В свете огня печурки он мог хорошо ее рассмотреть. Она лежала тихо и по странной привычке закусывала во сне нижнюю губку. От этого у нее был такой вид, словно ей снится кошмар.
Он почувствовал угрызения совести. Если ей снится страшный сон, это он тому виной. В своей «Горной долине» она жила в покое и безопасности, но он не мог жалеть, что приехал туда. Что бы с ним ни случилось дальше, он никогда не забудет Викторию и никогда не пожалеет, что отыскал ее.
Он задумался, не замерзла ли она. Пока она спала, он отыскал легкое одеяло из мягкого хлопка. Хотя нынче ночью – вот уж ирония судьбы – ей скорее понадобится толстое одеяло из конского волоса.
Отсветы пламени мелькали на ее щеках. Нижняя губа у нее изогнулась в легкой улыбке.
В тусклом свете густые ресницы казались черными. Было странно видеть ее с закрытыми глазами.
Тринити больше не мог сдерживаться. Придвинувшись еще ближе, он дотронулся до ее щеки и позволил своим пальцам насладиться мягкой нежностью ее кожи. Кончиками пальцев он очертил контур ее подбородка, скользнул по гладкости губ. Ему понравилось их тепло.
Еще ему понравилась неподвижность, сопровождавшая ее сон. Она вливала в его душу покой. Он и не помнил, когда испытывал подобное чувство. Но близость к ней заставляла его кровь кипеть и жарко бурлить в жилах, а мускулы ныть от напряжения. Желание переполняло его. Но в то же время какая-то безмятежность, казалось, проникала во все клеточки его тела, доходя до самой глубины существа. Странно, что близость этой женщины порождала в нем противоречивые эмоции, которые тем не менее прекрасно уживались друг с другом.
Она казалась такой хрупкой и нежной, такой деликатной... и он боялся, что она сломается. Однако наяву она смогла оставаться три дня в седле и воевать с индейцами так же храбро, как он.

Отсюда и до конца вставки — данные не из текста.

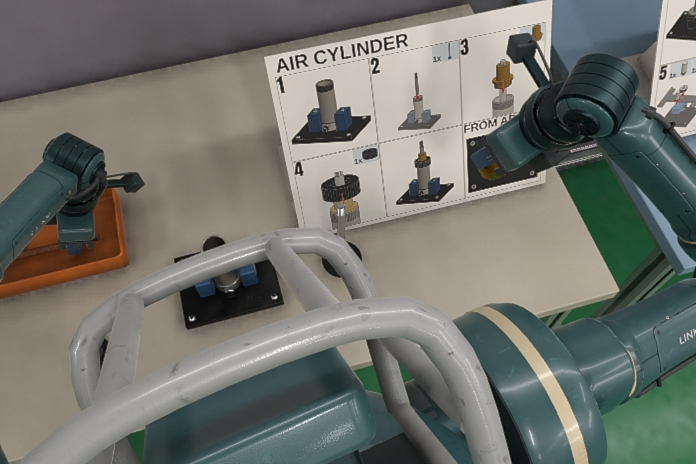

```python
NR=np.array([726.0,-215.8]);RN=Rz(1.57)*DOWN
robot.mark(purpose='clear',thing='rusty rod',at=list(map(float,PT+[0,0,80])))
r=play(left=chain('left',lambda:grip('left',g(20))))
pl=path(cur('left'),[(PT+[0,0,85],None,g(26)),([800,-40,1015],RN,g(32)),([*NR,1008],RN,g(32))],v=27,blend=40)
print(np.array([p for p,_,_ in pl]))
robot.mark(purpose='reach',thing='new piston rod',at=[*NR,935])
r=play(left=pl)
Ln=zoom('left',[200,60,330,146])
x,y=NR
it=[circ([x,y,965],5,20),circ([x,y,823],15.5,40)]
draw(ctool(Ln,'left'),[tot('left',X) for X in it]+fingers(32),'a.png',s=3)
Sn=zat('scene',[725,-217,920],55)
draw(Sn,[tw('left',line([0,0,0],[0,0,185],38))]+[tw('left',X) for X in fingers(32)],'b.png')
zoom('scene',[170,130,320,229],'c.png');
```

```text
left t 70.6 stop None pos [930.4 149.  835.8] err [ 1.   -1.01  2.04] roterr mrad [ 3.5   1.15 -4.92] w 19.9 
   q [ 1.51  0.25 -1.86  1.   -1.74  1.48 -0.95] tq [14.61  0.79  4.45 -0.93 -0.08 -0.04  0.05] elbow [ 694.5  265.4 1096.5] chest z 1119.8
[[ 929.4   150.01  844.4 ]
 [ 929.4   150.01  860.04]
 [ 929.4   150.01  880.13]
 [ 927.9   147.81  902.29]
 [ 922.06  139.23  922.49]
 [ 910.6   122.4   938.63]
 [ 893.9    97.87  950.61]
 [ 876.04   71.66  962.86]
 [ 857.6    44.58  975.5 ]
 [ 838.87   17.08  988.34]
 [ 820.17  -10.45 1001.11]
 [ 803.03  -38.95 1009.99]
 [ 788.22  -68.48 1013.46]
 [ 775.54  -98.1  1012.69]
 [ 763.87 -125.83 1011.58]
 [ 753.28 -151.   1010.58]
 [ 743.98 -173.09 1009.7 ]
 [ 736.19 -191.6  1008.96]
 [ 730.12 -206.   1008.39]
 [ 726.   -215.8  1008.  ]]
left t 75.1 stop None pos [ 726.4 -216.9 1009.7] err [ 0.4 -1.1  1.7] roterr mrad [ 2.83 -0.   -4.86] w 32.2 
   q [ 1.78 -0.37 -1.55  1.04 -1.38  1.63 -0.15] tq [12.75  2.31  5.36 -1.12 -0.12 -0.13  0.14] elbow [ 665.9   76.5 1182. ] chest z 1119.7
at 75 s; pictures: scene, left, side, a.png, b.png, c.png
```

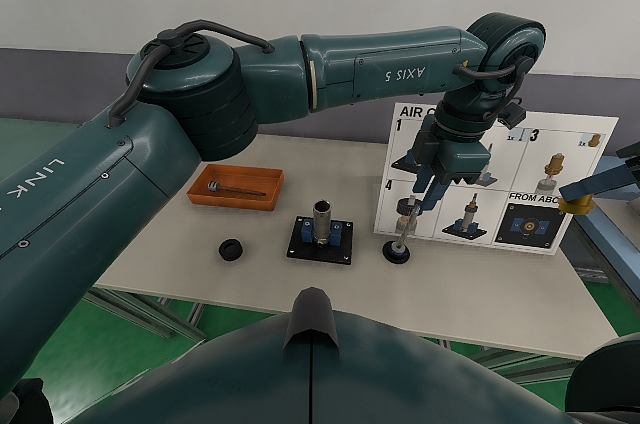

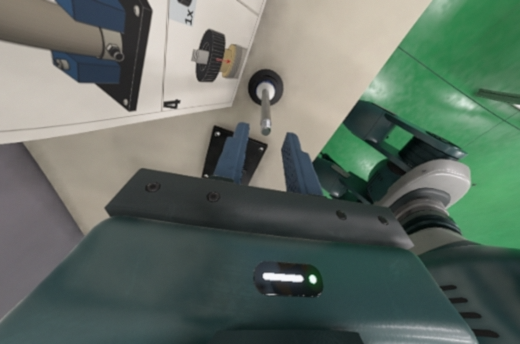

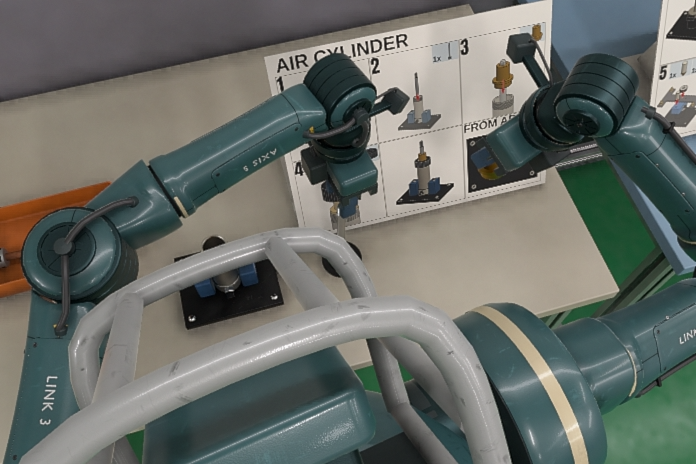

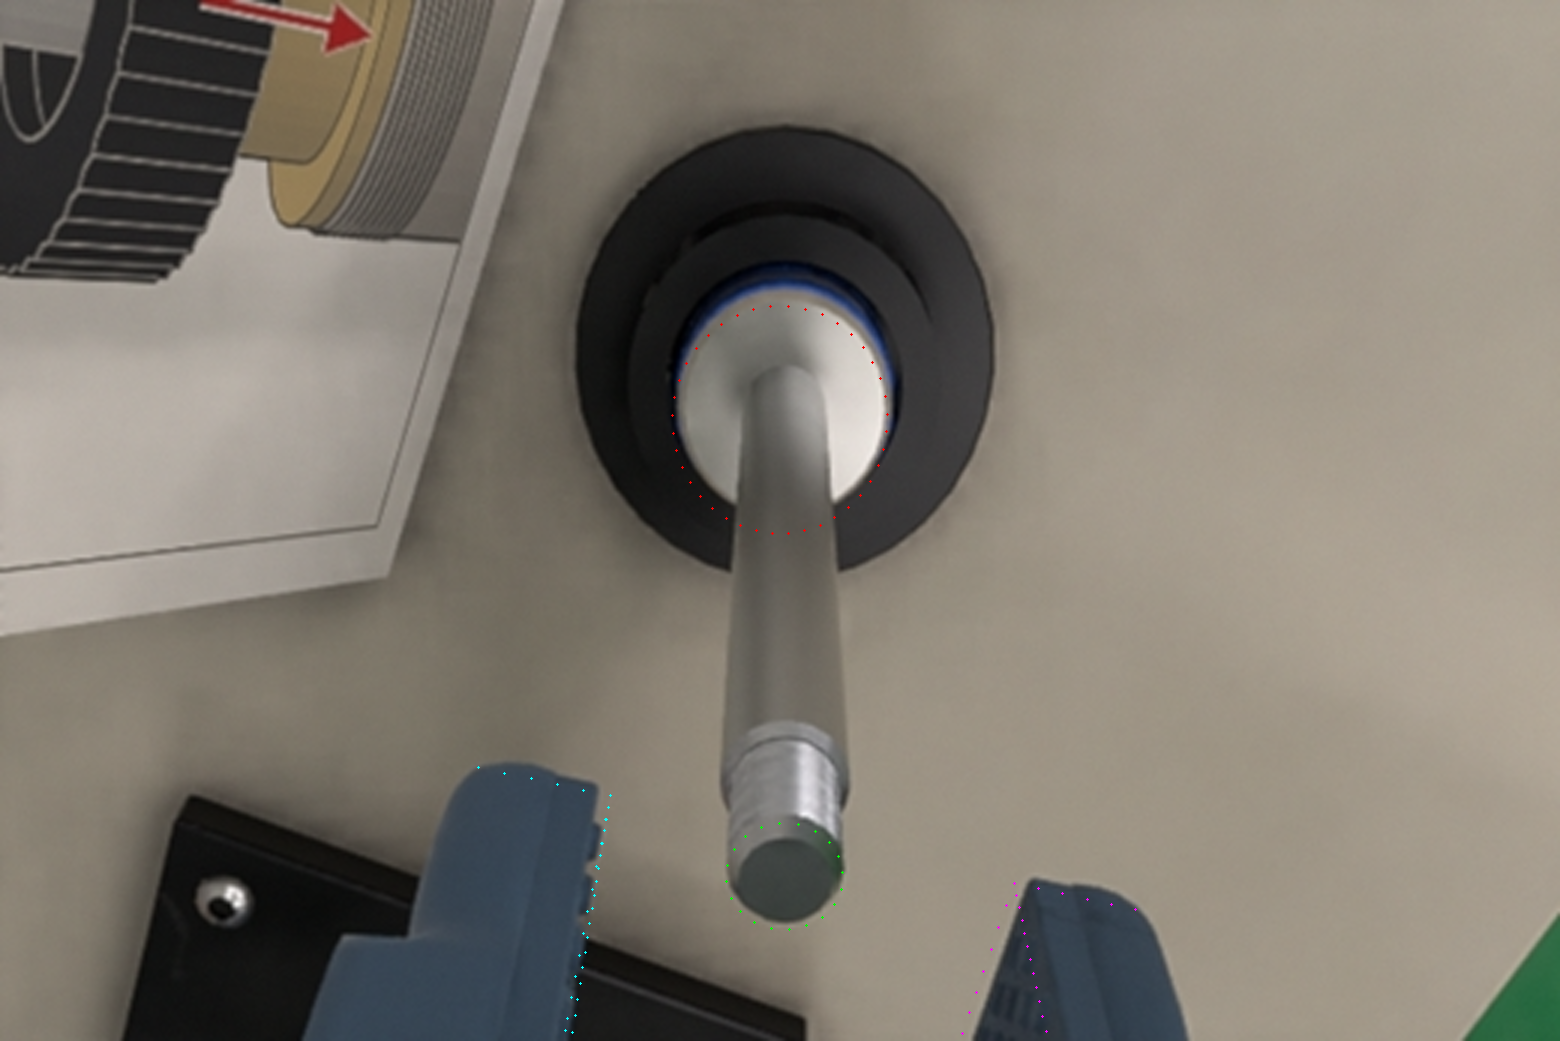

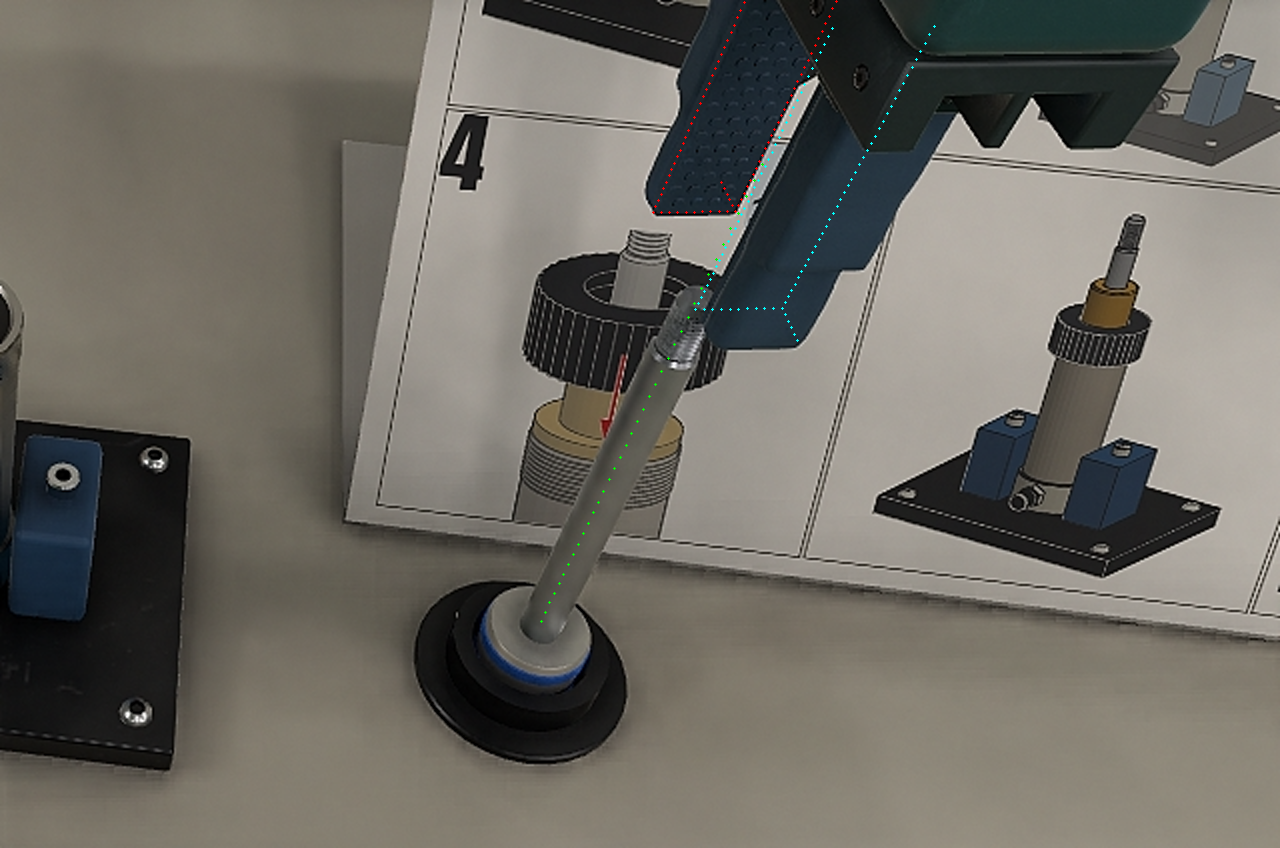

Он коснулся ее волос, густых и тяжелых и в то же время шелковистых и послушных. Он жаждал погрузить в них руку, обвить ими пальцы, скрутить, заплести их... но не решался. Это ее разбудит.
Он дотронулся до каждой части ее лица. Словно слепой, Тринити осязанием запоминал лицо женщины, которую любил. Он вбирал в себя его форму и текстуру.
А затем он ее поцеловал. Он не должен был этого делать, но сделал. Это был легкий поцелуй, нежнейшее прикосновение к ее губам. Так много и так мало. И совершенно недостаточно.
Он поцеловал ее снова. На этот раз не так легко.
Она пошевелилась.
Он отпрянул, уверенный, что она проснется. Но она не проснулась. Он не мог вернуться к своей постели. Он испытал пьянящий вкус ее рта и должен был сделать еще глоток.
Тело Тринити так напряглось, что он задрожал. Брюки больно врезались в тело, но он не сделал попытки их поправить. Только Виктория могла дать ему требуемое облегчение. Он поцеловал ее веки. Ему хотелось сделать это с самого начала, с того момента как он увидел ее спящей.
Он отвел беглый локон с ее лба, поцеловал лоб и кончик носа, шею под ушком... Каждый следующий поцелуй становился все жарче. Виктория зашевелилась, но Тринити был настолько поглощен своим желанием, что отступить уже не мог. Когда ее рот затрепетал под его губами, его поцелуй стал более полным, более жадным.
Виктория ответила на его поцелуй. И Тринити потерял всякую сдержанность. Взяв ее лицо в ладони, он стал осыпать его жгучими поцелуями.
Тринити отбросил прочь покрывало и заключил Викторию в объятия. Теплота ее тела звала, приглашала прильнуть лицом к изгибу ее шеи. Он не мог ею насытиться. Ни одна женщина из тех, с которыми он бывал раньше, не вызывала у него таких чувств. Словно то, что он проделывал много раз, происходило впервые в жизни.